My Proof that Biden Won the 2020
Presidential Election
During the
final week of the 2016 presidential campaign, I spent an hour on the phone with
my sister, trying to persuade her to vote for Hillary Clinton. She is a doctor,
and I heard she was supporting Jill Stein, the Green Party candidate. Stein is
also a doctor, and, on balance, I preferred her platform to Hillary's.
"If
he wins, you'll be sorry," I said.
"I know," she replied but
was unmoved.
I wondered why I bothered to spend
so much time and effort trying to get my sister to vote for Hillary. She lives
in a state that was definitely not going to go for Trump. However, I sometimes
do things without knowing the reason why precisely. It only becomes obvious
later.
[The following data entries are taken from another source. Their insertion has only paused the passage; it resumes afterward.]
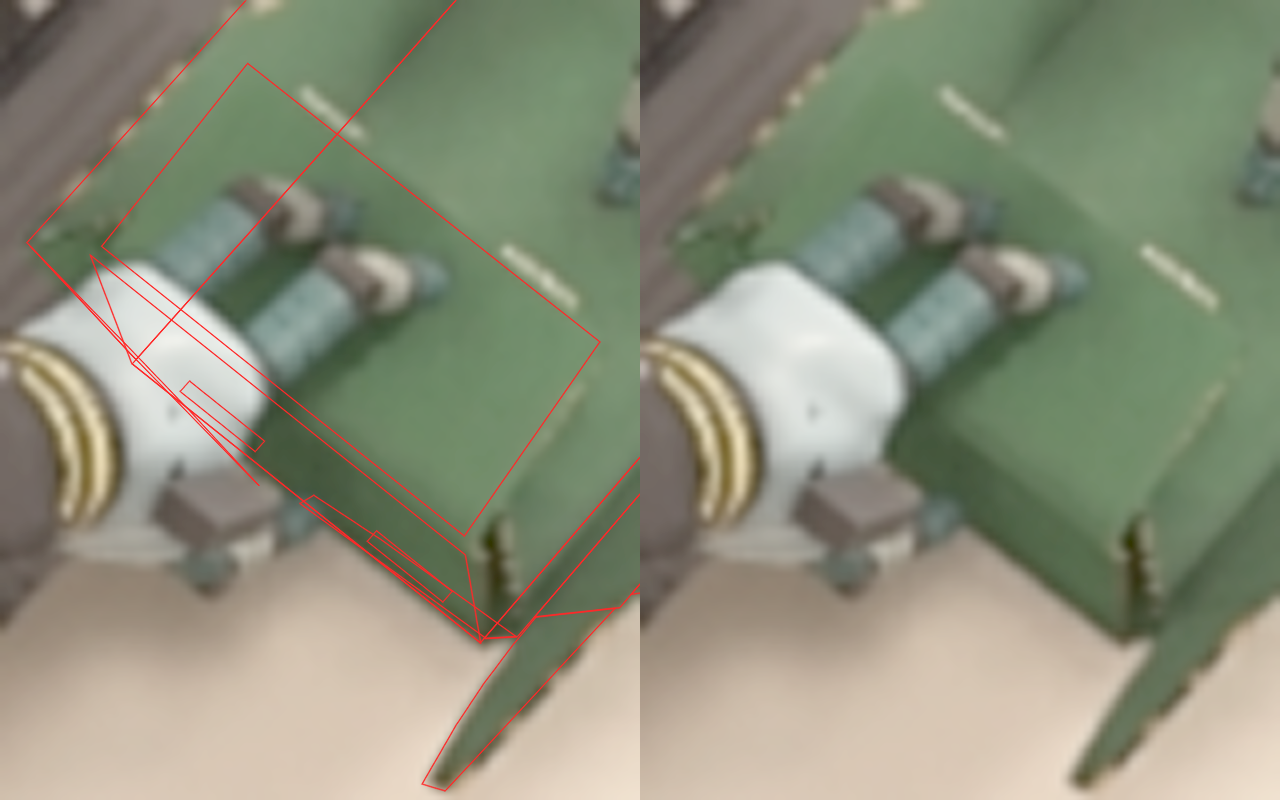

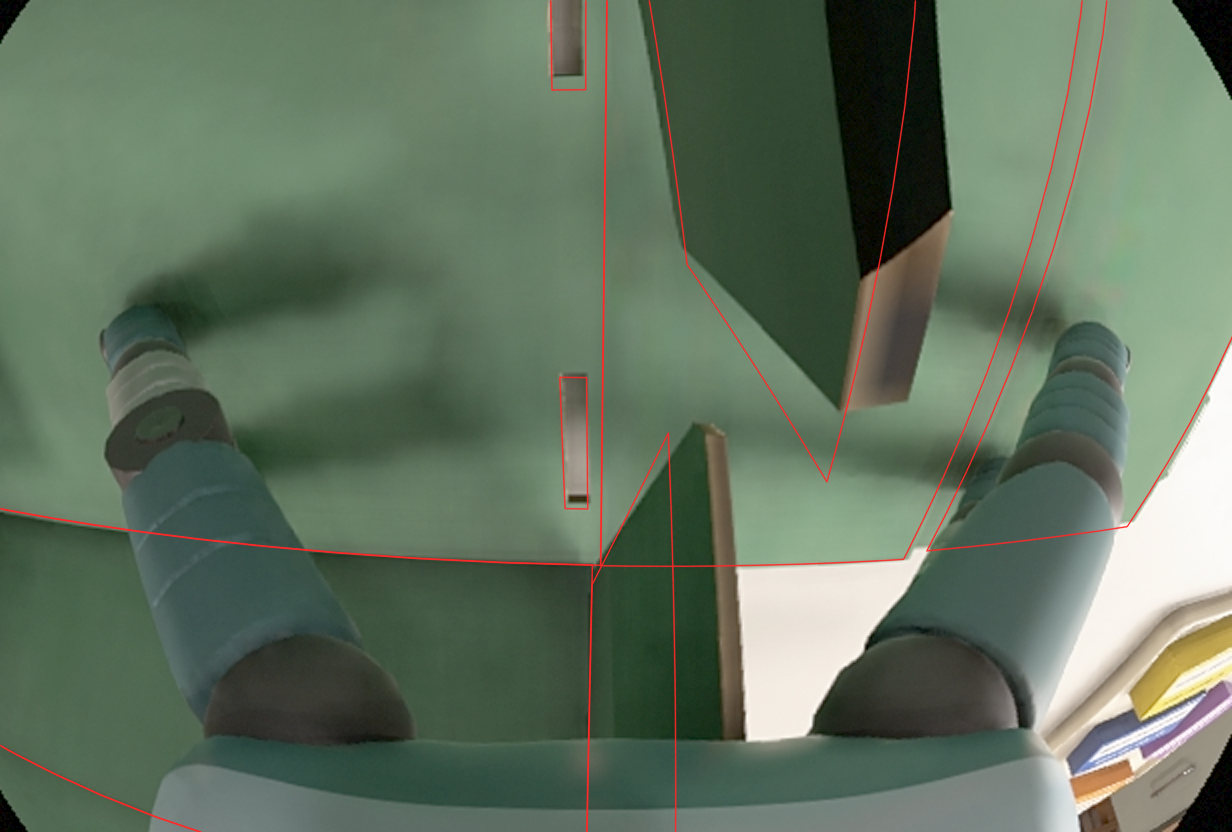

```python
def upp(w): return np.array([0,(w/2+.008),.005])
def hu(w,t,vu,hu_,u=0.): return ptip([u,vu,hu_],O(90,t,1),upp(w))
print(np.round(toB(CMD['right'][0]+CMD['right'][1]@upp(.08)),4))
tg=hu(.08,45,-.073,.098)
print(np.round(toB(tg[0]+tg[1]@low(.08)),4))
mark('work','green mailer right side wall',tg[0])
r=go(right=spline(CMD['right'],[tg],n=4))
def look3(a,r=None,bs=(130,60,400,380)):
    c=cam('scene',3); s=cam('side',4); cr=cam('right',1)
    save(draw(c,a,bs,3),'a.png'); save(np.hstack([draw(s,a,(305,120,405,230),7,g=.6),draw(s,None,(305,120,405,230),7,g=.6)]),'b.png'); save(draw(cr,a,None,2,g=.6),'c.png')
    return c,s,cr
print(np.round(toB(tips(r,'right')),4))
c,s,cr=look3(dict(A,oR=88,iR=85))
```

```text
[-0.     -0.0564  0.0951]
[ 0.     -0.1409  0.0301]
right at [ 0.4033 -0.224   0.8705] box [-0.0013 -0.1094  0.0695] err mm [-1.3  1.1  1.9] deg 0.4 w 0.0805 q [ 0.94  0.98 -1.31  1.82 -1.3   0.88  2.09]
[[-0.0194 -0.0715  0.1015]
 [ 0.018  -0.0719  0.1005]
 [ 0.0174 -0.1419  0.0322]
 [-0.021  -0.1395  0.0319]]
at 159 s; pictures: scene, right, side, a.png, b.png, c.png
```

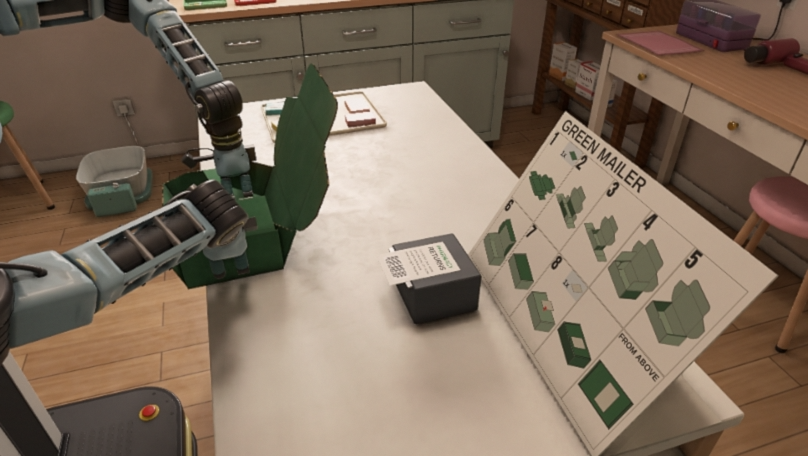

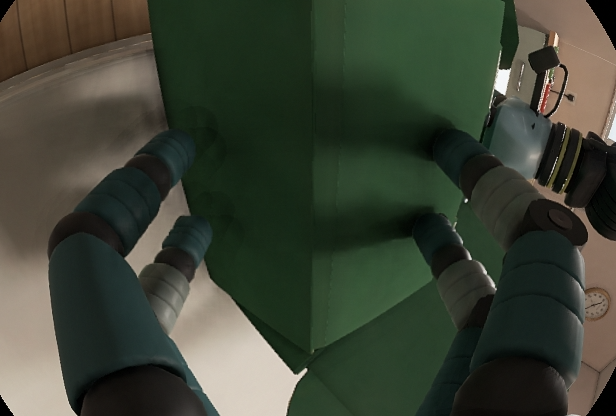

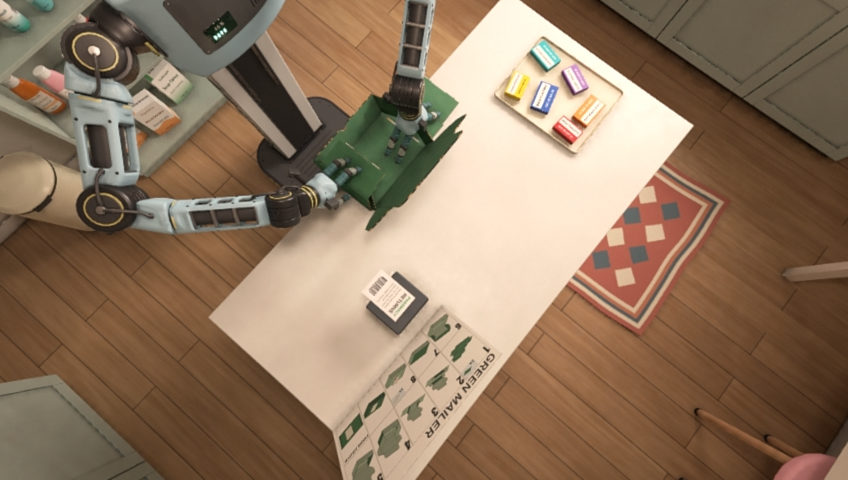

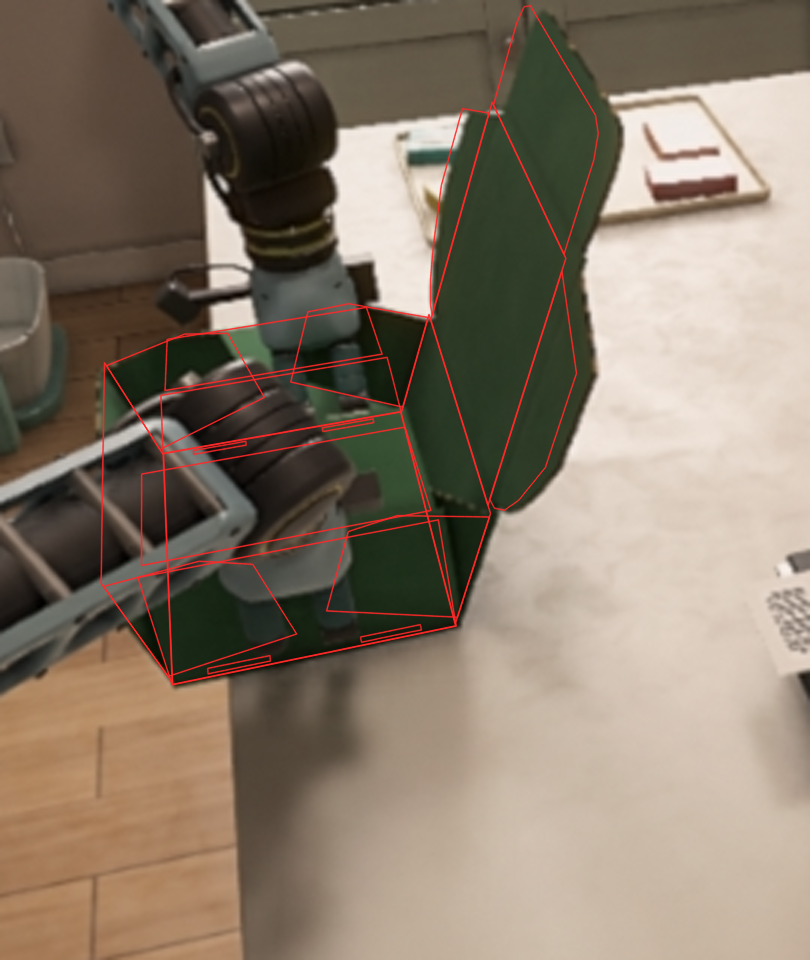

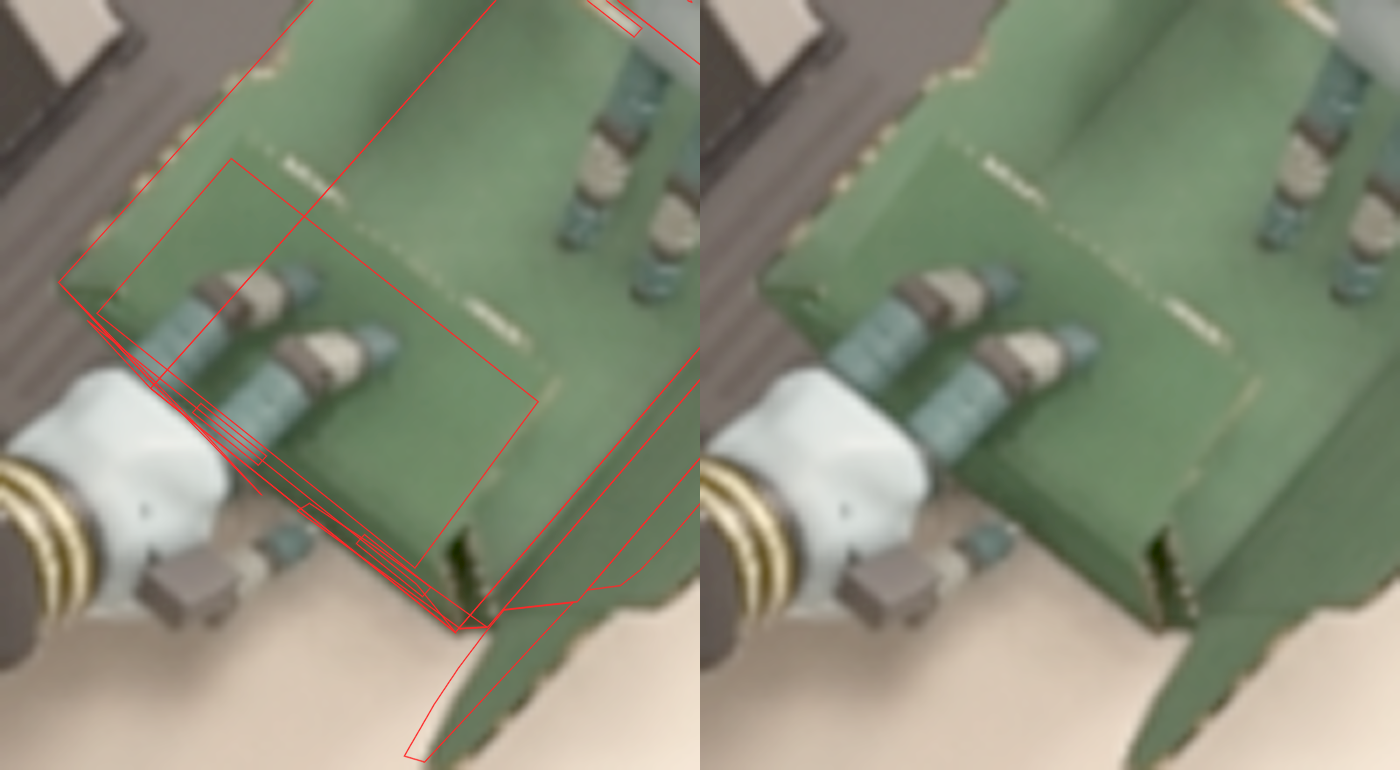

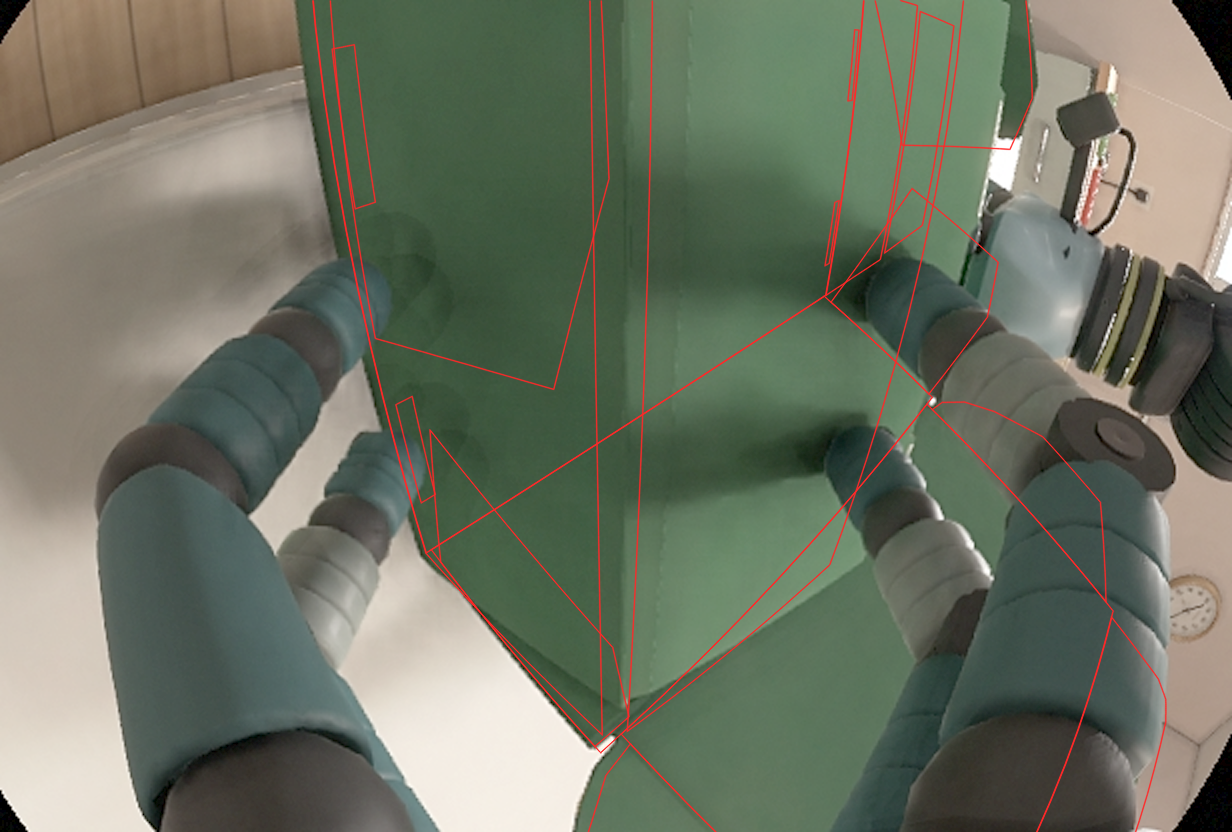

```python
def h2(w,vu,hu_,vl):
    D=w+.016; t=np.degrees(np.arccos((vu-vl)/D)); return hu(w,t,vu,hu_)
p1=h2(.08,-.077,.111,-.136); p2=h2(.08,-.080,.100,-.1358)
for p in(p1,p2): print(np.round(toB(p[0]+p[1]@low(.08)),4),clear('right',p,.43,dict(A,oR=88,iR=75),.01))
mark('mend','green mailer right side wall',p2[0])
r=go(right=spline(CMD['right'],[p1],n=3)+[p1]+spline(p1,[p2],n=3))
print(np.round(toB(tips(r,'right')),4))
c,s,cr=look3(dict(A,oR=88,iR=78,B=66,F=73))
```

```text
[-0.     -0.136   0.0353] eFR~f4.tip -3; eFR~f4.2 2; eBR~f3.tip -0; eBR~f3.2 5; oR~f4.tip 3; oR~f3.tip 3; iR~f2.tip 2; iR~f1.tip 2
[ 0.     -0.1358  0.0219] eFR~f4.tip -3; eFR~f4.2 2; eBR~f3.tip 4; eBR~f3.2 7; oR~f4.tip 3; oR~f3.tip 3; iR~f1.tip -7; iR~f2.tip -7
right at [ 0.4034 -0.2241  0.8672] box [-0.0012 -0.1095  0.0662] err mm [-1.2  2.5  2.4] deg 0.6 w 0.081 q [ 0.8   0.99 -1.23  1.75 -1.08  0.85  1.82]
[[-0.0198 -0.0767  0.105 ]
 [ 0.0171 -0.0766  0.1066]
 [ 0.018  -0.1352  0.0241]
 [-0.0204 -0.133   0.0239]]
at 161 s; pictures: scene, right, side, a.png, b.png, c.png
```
It's important to act on instinct sometimes.
My sister's and my politics are
similar. Twenty years before, without prior consultation or discussion, both of
us voted for David McReynolds for President rather than for Bill Clinton's
re-election. In theory, I am not averse to throwing my vote away to make a
point, but in 2016 I thought it was important to stop Trump.
I knew
at least two other progressives who weren't voting for Hillary, but I spent
only a few minutes talking to them.
After
the election, when all the votes had been counted, and Trump won, I noticed
that the only four states where Jill Stein's vote total exceeded the margin of
victory were New Hampshire (which Clinton carried), Pennsylvania, Michigan, and
Wisconsin‒the three states that gave the White House to Trump.
State |
Winner |
Margin of Victory |
Jill Stein (Green) |
New Hampshire |
Clinton |
2,736 |
6,496 |
Pennsylvania |
Trump |
44,292 |
49,941 |
Michigan |
Trump |
10,704 |
51,463 |
Wisconsin |
Trump |
22,748 |
31,072 |
[All data in this article comes
from the United States Elections Project at the University of Florida and the
2016 and 2020 Presidential Election Articles on Wikipedia.]
There were
many reasons Clinton lost, but a major one was the reluctance of white,
wealthy, politically active, liberal women like my sister to vote for Hillary.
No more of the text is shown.